The Sonata, completely redesigned to suit North American tastes and the first of’s products to be built in the U.S., will feature standard electronic stability control, traction control, active front headrests, six standard airbags and antilock brakes with electronic brake force distribution when it goes on sale in the spring.
The Sonata will be the first midsize sedan to offer ESC standard and Hyundai says the Sonata is its best effort yet to go after Accord, Camry and Altima buyers.
New Sonata will begin under $20k.
“We have to continue to focus on quality because (domestic and import) everybody’s got a great product,” says Bob Cosmai, HMA president and CEO. “Safety should be a standard feature. It should not be an optional feature.”
Standard comfort features on the ’06 Sonata include remote keyless entry with alarm, remote adjustable heated side view mirrors and AM/FM/CD with MP3 stereo system with six speakers.
With all of the standard safety equipment, Hyundai says it is projecting a 5-star safety rating from the U.S. government in both frontal and side impact crash tests.
The Sonata, to be built at Hyundai’s new $1.1 billion, 300,000-unit capacity manufacturing plant in Montgomery, AL, will boast two new engines: a 3.3L V-6 making 237 hp and a 2.4L 4-cyl. churning out 162 hp.
Both engines will meet Ultra Low Emissions Vehicle (ULEV) standards in the U.S., says John Krafcik, vice president-product planning and strategic planning, who adds the Hyundai V-6 boasted better acceleration time than the Camry and Accord V-6s.
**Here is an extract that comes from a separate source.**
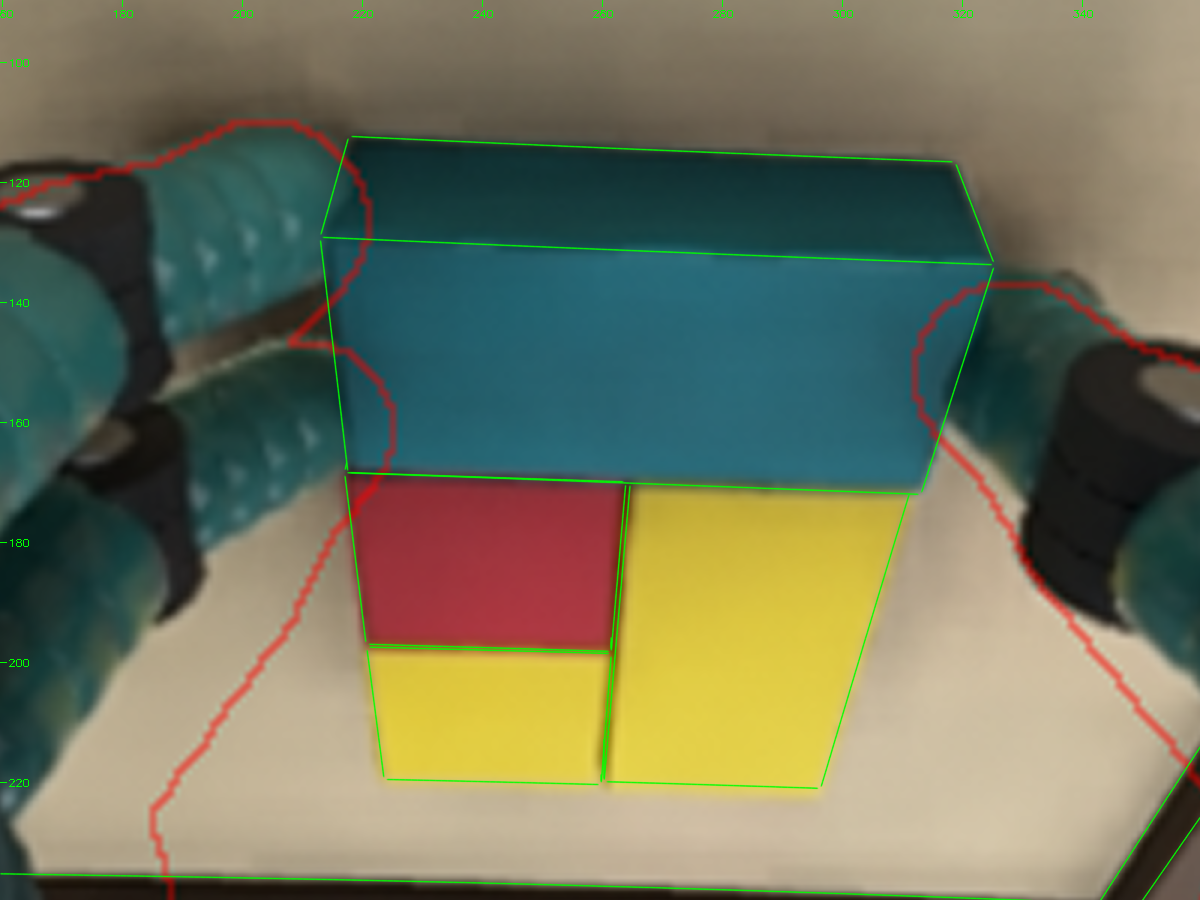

Although midsize, the new Sonata is actually classified as a large car by the U.S. government due to its roomy interior, says Krafcik.
Also shown here was a sneak peak at the Montgomery plant, Hyundai’s first U.S. facility, set to begin production in March of the Sonata and, in nine months, of the second-generation Santa Fe cross/utility.
The plant features a new paint process that rotates each vehicle 360 degrees in 12 different phosphate and E-coat process baths, among other features.
Meanwhile, Cosmai says Hyundai has no firm plans yet to enter the luxury vehicle segment in the U.S. as it first needs to fill the pipeline with mass-market products.
“The luxury brand right now is not going to be immediate because we’re still entering new segments as a player as far as a mass-marketed vehicle,” says Cosmai. “But our major focal point for us is quality.”